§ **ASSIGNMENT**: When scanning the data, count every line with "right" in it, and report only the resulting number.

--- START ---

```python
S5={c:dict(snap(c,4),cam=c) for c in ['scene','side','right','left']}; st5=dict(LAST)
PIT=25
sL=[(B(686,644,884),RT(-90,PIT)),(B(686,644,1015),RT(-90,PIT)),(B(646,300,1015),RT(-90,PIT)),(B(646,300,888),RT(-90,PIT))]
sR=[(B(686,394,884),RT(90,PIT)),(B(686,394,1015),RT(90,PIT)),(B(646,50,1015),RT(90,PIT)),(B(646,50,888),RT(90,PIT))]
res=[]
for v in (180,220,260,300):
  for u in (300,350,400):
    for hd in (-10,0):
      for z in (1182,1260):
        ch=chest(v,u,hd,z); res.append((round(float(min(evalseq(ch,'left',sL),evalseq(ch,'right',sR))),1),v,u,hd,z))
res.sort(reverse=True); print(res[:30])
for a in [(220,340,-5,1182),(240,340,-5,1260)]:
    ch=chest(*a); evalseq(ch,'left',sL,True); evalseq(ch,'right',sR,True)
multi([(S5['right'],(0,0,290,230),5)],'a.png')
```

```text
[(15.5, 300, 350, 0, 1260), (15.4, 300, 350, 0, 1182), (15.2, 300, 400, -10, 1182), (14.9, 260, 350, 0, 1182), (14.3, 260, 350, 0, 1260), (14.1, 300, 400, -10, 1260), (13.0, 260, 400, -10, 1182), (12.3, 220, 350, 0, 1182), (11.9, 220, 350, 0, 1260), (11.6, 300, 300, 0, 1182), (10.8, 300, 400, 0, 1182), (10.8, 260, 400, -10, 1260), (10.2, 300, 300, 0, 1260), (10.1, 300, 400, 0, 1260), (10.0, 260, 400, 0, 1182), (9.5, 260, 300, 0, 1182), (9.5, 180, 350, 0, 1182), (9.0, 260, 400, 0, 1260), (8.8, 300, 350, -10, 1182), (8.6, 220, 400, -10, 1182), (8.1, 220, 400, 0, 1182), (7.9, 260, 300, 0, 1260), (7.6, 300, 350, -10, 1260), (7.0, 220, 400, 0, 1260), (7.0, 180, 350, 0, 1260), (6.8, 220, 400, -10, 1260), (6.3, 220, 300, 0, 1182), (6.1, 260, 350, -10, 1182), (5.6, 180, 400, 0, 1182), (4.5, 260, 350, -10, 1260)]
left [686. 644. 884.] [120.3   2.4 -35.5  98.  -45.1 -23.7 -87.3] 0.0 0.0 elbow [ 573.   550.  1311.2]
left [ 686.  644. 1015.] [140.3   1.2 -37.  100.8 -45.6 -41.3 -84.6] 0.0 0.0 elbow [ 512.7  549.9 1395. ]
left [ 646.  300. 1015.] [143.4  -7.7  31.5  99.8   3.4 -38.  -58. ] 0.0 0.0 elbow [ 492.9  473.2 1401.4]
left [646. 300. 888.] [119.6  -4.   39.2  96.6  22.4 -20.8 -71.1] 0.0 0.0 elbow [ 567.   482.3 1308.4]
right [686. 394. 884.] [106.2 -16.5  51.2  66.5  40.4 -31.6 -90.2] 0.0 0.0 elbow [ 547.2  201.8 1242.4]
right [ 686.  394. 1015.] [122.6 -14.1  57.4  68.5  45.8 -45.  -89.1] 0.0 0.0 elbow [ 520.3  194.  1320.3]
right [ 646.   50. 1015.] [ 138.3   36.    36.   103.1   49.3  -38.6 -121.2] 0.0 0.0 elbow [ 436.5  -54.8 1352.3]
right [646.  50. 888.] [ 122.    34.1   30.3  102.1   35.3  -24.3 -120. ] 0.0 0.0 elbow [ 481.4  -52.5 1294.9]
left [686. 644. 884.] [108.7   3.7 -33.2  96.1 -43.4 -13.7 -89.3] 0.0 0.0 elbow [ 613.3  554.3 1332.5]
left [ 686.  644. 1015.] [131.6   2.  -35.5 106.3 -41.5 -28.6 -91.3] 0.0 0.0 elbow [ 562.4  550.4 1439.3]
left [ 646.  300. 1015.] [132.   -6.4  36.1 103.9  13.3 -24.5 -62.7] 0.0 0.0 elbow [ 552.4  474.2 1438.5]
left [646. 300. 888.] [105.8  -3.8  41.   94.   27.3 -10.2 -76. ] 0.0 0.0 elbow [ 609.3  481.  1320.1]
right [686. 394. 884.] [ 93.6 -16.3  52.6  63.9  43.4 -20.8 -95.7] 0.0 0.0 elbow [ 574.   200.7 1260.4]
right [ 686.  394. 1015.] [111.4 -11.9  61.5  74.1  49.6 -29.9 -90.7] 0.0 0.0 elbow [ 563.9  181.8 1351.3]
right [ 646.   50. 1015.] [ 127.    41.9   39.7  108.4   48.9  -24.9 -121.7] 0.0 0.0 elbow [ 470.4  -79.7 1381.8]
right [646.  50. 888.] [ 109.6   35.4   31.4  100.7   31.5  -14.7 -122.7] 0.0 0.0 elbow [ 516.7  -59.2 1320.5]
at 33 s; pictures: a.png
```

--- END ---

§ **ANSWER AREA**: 12